Zauważyła: „Prześladowania mniejszości w Chinach dają nam małą wskazówkę na to, co się stanie, jeśli KPCh uda się osiągnąć swój cel w staniu się największym mocarstwem na świecie. Obecnie świat bardzo cierpi z powodu pandemii i wiele firm na całym świecie z trudem radzi sobie finansowo. Jesteśmy teraz bezbronnymi i łatwymi celami dla nieprzyjaznego przejęcia”.
Opowiadała o tym, w jaki sposób KPCh „kupuje naszą infrastrukturę, firmy, technologie a nawet szkoły”, starając się przejąć wolny świat, kawałek po kawałku. Szwedzki rząd stara się jednak znaleźć sposoby na powstrzymanie chińskich firm przed inwestowaniem w ważną infrastrukturę. Z tego powodu rząd stara się zakazać Huawei uczestnictwa w budowie sieci 5G.
Powiedziała, że cieszy się z tego, że „wolny świat powoli zdaje sobie sprawę z okrucieństw, jakie Komunistyczna Partia Chin czyni wobec własnego narodu”. Komunistyczna Partia Chin musi wiedzieć, czego chce wolny świat a my chcemy, aby te prześladowania i wszystkie inne prześladowania się skończyły. To musi się skończyć już teraz”.
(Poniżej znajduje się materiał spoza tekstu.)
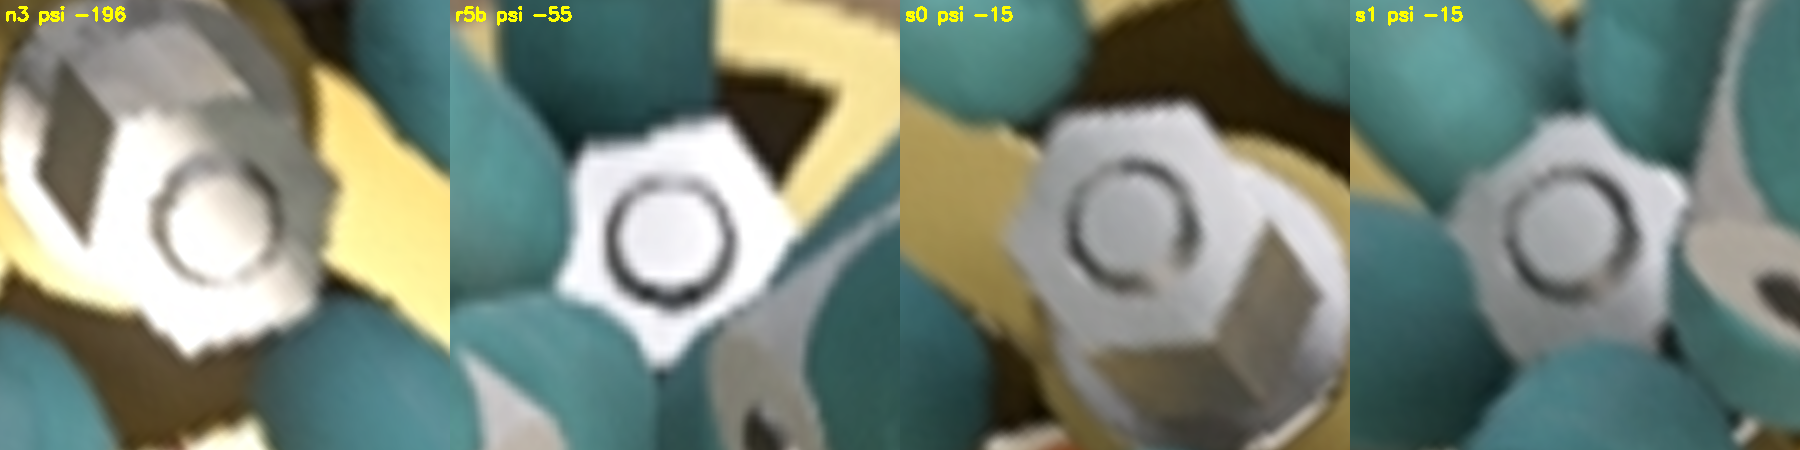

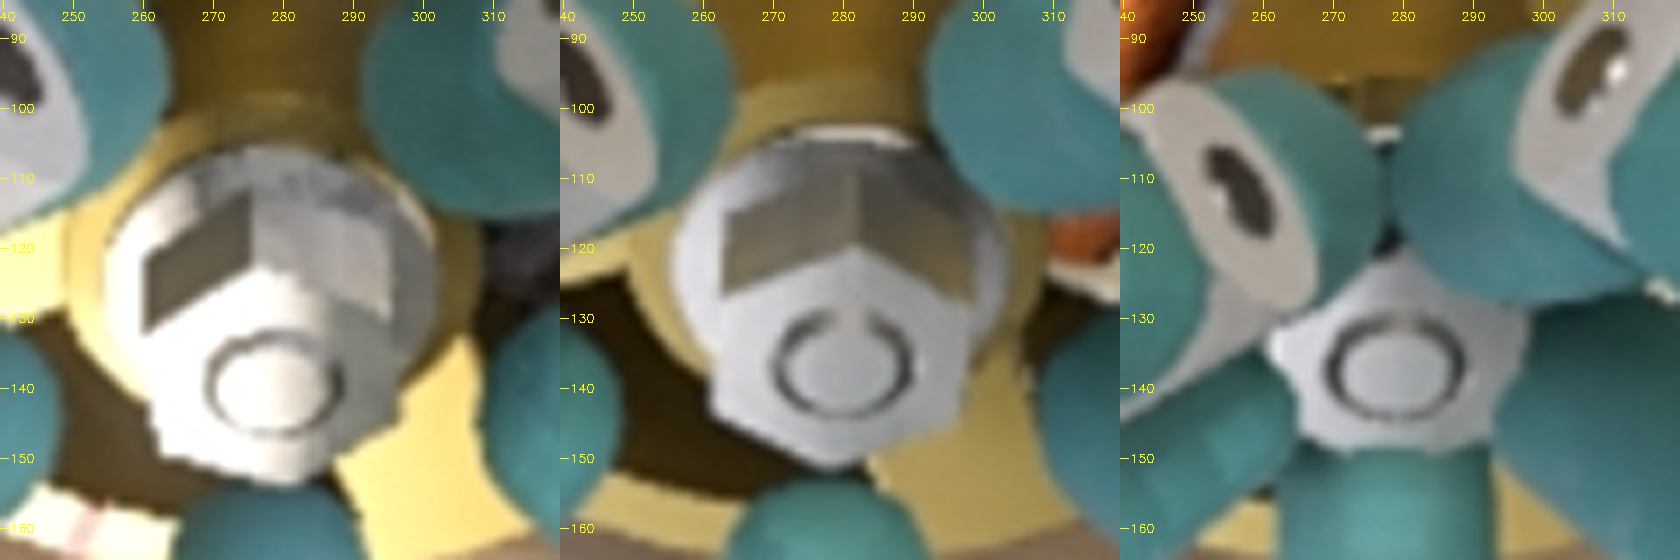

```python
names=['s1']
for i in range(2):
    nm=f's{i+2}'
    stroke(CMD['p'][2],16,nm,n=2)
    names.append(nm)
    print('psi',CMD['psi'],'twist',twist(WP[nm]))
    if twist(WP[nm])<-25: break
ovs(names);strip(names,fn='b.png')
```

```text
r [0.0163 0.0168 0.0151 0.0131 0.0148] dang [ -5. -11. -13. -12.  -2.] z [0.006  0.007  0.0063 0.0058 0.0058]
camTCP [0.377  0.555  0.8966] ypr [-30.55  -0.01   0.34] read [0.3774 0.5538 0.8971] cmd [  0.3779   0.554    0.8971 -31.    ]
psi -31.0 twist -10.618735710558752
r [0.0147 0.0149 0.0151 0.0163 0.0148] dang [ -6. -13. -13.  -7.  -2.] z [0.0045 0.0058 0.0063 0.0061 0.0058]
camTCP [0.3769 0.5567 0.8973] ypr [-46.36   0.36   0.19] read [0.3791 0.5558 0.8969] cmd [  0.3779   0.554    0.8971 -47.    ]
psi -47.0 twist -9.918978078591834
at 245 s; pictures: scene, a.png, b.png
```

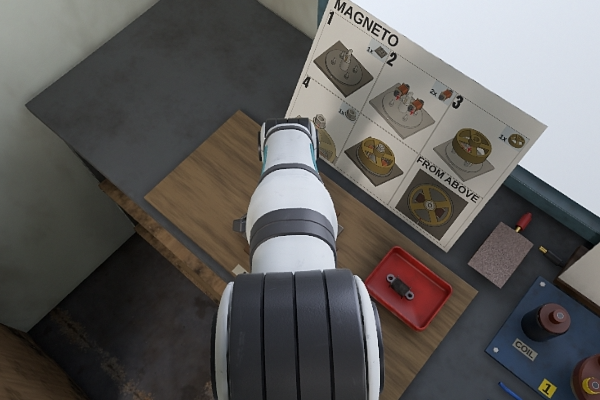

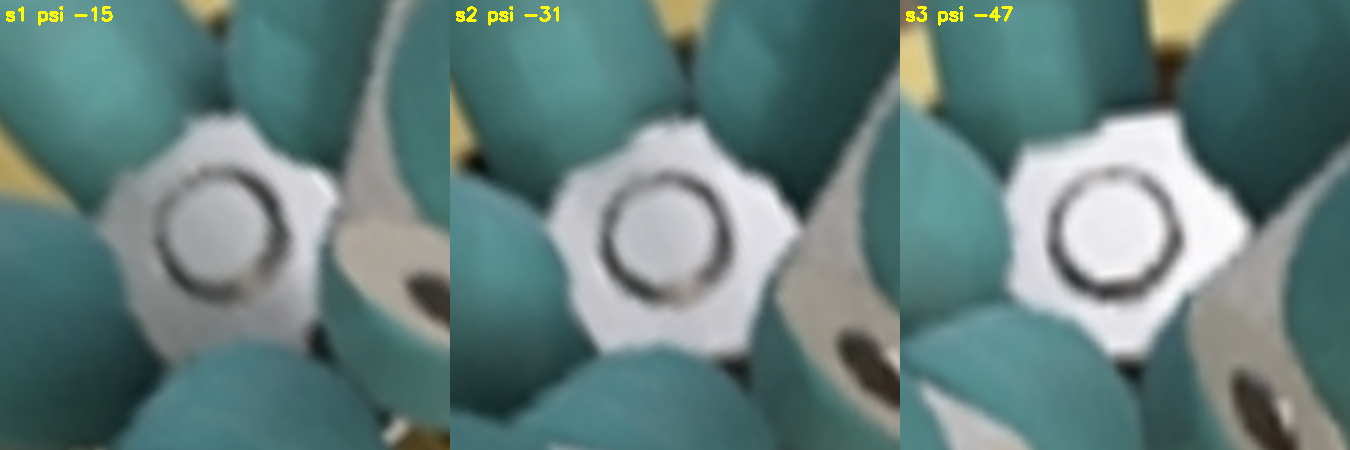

„Społeczność międzynarodowa powinna zająć bardziej stanowcze i bardziej otwarte stanowisko w informowaniu o tym, jak chiński reżim dopuszcza się tłumienia praw człowieka. Naszym obowiązkiem jest walczyć o prawa wszystkich ludzi”.
Wyraziła nadzieję, że być może pewnego dnia KPCh zacznie szanować praworządność, wolność słowa i prawo do posiadania własnego zdania.
Na zakończenie, powiedziała: „Falun Gong jest przyjazne i spokojne. Prawda, Życzliwość i Cierpliwość, może to jest dokładnie tym, czego świat teraz potrzebuje, aby przeprowadzić nas przez tę pandemię”.